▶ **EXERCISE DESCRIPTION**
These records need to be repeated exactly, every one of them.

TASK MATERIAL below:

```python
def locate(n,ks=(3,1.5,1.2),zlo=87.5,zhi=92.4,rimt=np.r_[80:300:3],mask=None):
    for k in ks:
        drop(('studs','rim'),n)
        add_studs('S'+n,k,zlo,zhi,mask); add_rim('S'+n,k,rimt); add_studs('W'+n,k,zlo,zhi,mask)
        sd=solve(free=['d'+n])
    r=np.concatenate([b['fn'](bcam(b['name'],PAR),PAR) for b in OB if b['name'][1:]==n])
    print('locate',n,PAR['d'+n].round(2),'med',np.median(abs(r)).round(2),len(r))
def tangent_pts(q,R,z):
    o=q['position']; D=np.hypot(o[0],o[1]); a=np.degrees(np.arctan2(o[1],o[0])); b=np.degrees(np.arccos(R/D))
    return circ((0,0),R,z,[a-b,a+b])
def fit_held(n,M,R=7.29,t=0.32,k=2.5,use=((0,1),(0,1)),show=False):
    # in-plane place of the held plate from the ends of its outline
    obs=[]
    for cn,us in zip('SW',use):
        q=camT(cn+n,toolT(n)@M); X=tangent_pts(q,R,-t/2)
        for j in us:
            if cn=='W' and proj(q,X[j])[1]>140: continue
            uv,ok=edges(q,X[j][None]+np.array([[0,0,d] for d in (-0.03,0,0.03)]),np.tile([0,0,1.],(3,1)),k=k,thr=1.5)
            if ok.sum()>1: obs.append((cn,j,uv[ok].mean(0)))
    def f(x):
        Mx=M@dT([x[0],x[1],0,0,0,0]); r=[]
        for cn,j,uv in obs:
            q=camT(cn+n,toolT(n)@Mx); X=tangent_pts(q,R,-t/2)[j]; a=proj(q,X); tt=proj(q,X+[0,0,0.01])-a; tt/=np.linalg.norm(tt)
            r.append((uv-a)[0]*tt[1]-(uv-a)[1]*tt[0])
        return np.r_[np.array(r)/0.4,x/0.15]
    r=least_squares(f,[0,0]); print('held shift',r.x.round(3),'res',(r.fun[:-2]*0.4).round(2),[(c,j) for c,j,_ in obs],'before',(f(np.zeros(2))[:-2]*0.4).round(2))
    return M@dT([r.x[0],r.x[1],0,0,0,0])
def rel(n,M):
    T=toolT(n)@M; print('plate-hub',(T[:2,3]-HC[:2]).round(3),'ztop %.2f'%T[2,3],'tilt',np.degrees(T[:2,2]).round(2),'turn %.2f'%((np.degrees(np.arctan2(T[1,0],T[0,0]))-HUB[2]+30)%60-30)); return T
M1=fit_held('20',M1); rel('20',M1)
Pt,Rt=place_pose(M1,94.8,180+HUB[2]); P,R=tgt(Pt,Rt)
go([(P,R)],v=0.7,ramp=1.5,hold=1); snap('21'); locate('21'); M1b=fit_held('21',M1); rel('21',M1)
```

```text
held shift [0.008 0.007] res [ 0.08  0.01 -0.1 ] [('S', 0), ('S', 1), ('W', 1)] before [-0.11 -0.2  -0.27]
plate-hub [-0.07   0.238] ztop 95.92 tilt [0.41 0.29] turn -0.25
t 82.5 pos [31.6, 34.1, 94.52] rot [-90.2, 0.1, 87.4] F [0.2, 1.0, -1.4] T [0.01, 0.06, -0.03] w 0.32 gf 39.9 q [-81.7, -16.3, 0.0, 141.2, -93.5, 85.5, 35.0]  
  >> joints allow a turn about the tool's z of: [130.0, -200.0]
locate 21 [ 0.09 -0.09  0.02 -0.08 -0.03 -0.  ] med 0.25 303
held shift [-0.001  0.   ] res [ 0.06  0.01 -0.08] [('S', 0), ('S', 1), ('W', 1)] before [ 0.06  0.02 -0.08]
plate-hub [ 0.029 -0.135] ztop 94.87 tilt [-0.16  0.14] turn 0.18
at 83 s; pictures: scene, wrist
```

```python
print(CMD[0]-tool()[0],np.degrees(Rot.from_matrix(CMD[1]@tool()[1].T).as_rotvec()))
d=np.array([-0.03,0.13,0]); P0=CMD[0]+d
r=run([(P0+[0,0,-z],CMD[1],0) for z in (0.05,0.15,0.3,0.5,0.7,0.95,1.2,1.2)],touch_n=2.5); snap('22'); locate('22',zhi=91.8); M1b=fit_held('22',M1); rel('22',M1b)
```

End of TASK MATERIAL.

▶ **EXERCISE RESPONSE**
```python
def locate(n,ks=(3,1.5,1.2),zlo=87.5,zhi=92.4,rimt=np.r_[80:300:3],mask=None):
    for k in ks:
        drop(('studs','rim'),n)
        add_studs('S'+n,k,zlo,zhi,mask); add_rim('S'+n,k,rimt); add_studs('W'+n,k,zlo,zhi,mask)
        sd=solve(free=['d'+n])
    r=np.concatenate([b['fn'](bcam(b['name'],PAR),PAR) for b in OB if b['name'][1:]==n])
    print('locate',n,PAR['d'+n].round(2),'med',np.median(abs(r)).round(2),len(r))
def tangent_pts(q,R,z):
    o=q['position']; D=np.hypot(o[0],o[1]); a=np.degrees(np.arctan2(o[1],o[0])); b=np.degrees(np.arccos(R/D))
    return circ((0,0),R,z,[a-b,a+b])
def fit_held(n,M,R=7.29,t=0.32,k=2.5,use=((0,1),(0,1)),show=False):
    # in-plane place of the held plate from the ends of its outline
    obs=[]
    for cn,us in zip('SW',use):
        q=camT(cn+n,toolT(n)@M); X=tangent_pts(q,R,-t/2)
        for j in us:
            if cn=='W' and proj(q,X[j])[1]>140: continue
            uv,ok=edges(q,X[j][None]+np.array([[0,0,d] for d in (-0.03,0,0.03)]),np.tile([0,0,1.],(3,1)),k=k,thr=1.5)
            if ok.sum()>1: obs.append((cn,j,uv[ok].mean(0)))
    def f(x):
        Mx=M@dT([x[0],x[1],0,0,0,0]); r=[]
        for cn,j,uv in obs:
            q=camT(cn+n,toolT(n)@Mx); X=tangent_pts(q,R,-t/2)[j]; a=proj(q,X); tt=proj(q,X+[0,0,0.01])-a; tt/=np.linalg.norm(tt)
            r.append((uv-a)[0]*tt[1]-(uv-a)[1]*tt[0])
        return np.r_[np.array(r)/0.4,x/0.15]
    r=least_squares(f,[0,0]); print('held shift',r.x.round(3),'res',(r.fun[:-2]*0.4).round(2),[(c,j) for c,j,_ in obs],'before',(f(np.zeros(2))[:-2]*0.4).round(2))
    return M@dT([r.x[0],r.x[1],0,0,0,0])
def rel(n,M):
    T=toolT(n)@M; print('plate-hub',(T[:2,3]-HC[:2]).round(3),'ztop %.2f'%T[2,3],'tilt',np.degrees(T[:2,2]).round(2),'turn %.2f'%((np.degrees(np.arctan2(T[1,0],T[0,0]))-HUB[2]+30)%60-30)); return T
M1=fit_held('20',M1); rel('20',M1)
Pt,Rt=place_pose(M1,94.8,180+HUB[2]); P,R=tgt(Pt,Rt)
go([(P,R)],v=0.7,ramp=1.5,hold=1); snap('21'); locate('21'); M1b=fit_held('21',M1); rel('21',M1)
```

```text
held shift [0.008 0.007] res [ 0.08  0.01 -0.1 ] [('S', 0), ('S', 1), ('W', 1)] before [-0.11 -0.2  -0.27]
plate-hub [-0.07   0.238] ztop 95.92 tilt [0.41 0.29] turn -0.25
t 82.5 pos [31.6, 34.1, 94.52] rot [-90.2, 0.1, 87.4] F [0.2, 1.0, -1.4] T [0.01, 0.06, -0.03] w 0.32 gf 39.9 q [-81.7, -16.3, 0.0, 141.2, -93.5, 85.5, 35.0]  
  >> joints allow a turn about the tool's z of: [130.0, -200.0]
locate 21 [ 0.09 -0.09  0.02 -0.08 -0.03 -0.  ] med 0.25 303
held shift [-0.001  0.   ] res [ 0.06  0.01 -0.08] [('S', 0), ('S', 1), ('W', 1)] before [ 0.06  0.02 -0.08]
plate-hub [ 0.029 -0.135] ztop 94.87 tilt [-0.16  0.14] turn 0.18
at 83 s; pictures: scene, wrist
```

```python
print(CMD[0]-tool()[0],np.degrees(Rot.from_matrix(CMD[1]@tool()[1].T).as_rotvec()))
d=np.array([-0.03,0.13,0]); P0=CMD[0]+d
r=run([(P0+[0,0,-z],CMD[1],0) for z in (0.05,0.15,0.3,0.5,0.7,0.95,1.2,1.2)],touch_n=2.5); snap('22'); locate('22',zhi=91.8); M1b=fit_held('22',M1); rel('22',M1b)
```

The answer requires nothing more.